А где-то вдали, у дома, светлая рука в темной ночи напутственно машет ему. И словно не прожектор паровоза, а эта добрая рука раздвигает суровую тьму. «Ведь простудишься», -укоряет он жену, стоящую у калитки…
Кажется, поезд еще стремительнее набирает скорость. Виктору Никифоровичу трудно разглядеть женщину во мраке. Но она становится все больше-больше. Не жена это, а Родина. И кому бы еще, если не ей, провожать его в дорогу…
Здание тульского военного госпиталя вздрагивало от орудийной канонады. От взрывов бомб содрогалась контуженная земля. Ее дрожь передавалась раненому пехотинцу. Слабеющей рукой он держался за руку майора медицинской службы Петровского.
И чем слабее он держался, тем труднее было врачу отойти от раненого.
Поеживаясь, голосом, озябшим от студеной близости смерти, боец шептал:
— Боюсь умереть. Спаси!
Когда человека положили на операционный стол, губы его пошевелились, и врач, не уловив ни звука, почувствовал, что повторяет сам: «Спаси».,,
Мужество рождается необходимостью. Недрогнувшей рукой Борис Васильевич Петровский тогда провел первую в своей жизни операцию на сердце.
Солдата спасли. Но горя было много, И среди оскаленных развалин, среди кровоточащей земли, среди разгула смерти вставали отважные в белых халатах. Как посланцы мира, они отстаивали жизнь. Среди пожаров, под обстрелами, под бомбежками Борис Васильевич не оперировал только мертвых. И когда бойцы с переднего края несли раненых, и те и другие, увидев хирурга, становились спокойнее.

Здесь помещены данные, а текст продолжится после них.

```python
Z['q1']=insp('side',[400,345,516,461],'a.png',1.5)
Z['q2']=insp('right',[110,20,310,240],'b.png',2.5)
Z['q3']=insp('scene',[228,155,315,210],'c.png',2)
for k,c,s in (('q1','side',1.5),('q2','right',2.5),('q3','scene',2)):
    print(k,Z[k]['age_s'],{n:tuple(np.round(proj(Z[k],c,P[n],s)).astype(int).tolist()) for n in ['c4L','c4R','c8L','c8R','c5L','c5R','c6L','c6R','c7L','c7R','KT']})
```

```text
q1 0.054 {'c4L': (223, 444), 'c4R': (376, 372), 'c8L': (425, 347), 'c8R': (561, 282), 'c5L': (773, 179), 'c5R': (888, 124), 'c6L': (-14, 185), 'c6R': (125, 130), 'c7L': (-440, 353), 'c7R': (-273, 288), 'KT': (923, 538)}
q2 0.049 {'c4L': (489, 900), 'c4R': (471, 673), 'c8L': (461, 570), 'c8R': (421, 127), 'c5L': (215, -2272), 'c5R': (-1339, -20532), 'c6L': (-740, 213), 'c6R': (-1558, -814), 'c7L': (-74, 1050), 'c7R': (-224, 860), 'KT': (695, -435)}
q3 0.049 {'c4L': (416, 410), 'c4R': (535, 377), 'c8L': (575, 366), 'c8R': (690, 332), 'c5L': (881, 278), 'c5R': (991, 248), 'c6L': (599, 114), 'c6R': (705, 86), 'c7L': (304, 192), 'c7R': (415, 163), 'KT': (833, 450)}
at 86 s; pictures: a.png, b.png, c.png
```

Врач отрешался от выстрелов, от визга осколков, от страха: он спасал человека. Трудно сказать — отвага ли эго. Может быть, в нем неумолчно звенела кровь отца — неутомимого сельского врача. Может быть, сказывалась закалка, полученная на войне с белофиннами. Может быть, росло сознание своей причастности к невиданной эпопее, в которую и его скальпель впишет свою цифру спасенных. А вернее, все это вместе наращивало силы, изумляя не столько окружающих, сколько его самого.
Хирург по трое суток не отходил от операционного стола. День отличался от нового дня, зимний месяц отличался от весеннего не разностью температур, а сложностью операций. Дни, месяцу, годы воспринимались как ранение, которые обязаны вернуться в строй.

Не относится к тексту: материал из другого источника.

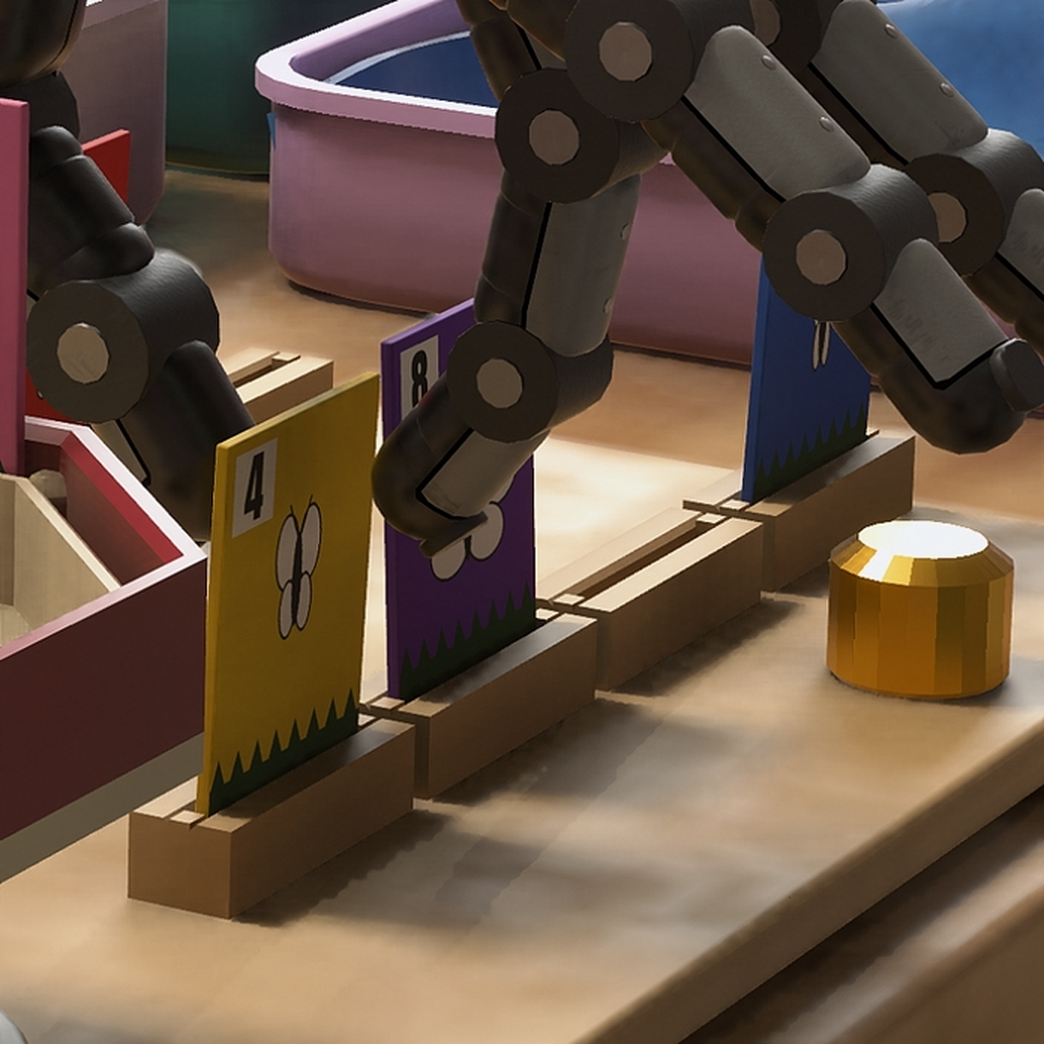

Бомбардировщики черными крестами зачеркивали синее небо, землю распяли многотонные гвозди фугасных бомб. Не только дороги, поля и реки, но и Черное море становилось красным. А врач с убежденностью фанатика считал кровь на граммы и самозабвенно выхаживал солдат, растоптанных войной. И сама смерть, бродившая вокруг операционного стола, сама смерть пятилась, отступая. Из ее цепких лап хирург вырывал полумертвых солдат. Его руки стали руками жизни.
И даже здесь, на фронте Борис Васильевич ухитрился учиться и учить. Он рос как человек и как хирург потому, что даже в самые жестокие дни, при самой чрезмерной перегрузке помнил о главном. Исковерканные руки, разорванные осколками плечи, простреленные сердца и зияющие легкие не заслоняли судьбу раненого. Профессор верил в каждого, верил, что они помогут ему своей стойкостью, своей неуемной, яростной жаждой жизни.
Кончилась война, но для врача она продолжается.
Ночью после сложной операции усталому профессору не спится. Свет в квартире погашен. Но Борису Васильевичу видятся яркая лампа, тусклое лицо больного, слышится прерывающийся пульс. Перед глазами возникают и обжигают уже ставшие воспоминаниями только что происходившие события. Лежа в темноте, он думает, а как там сейчас? Что с больным?
На цыпочках, чтобы не разбудить спящих, доктор, беззвучно ступая, выходит из комнаты и припадает к телефону. Три часа ночи. Дежурный врач снимает трубку. Петровский подробно расспрашивает. о. больном и только потом засыпает.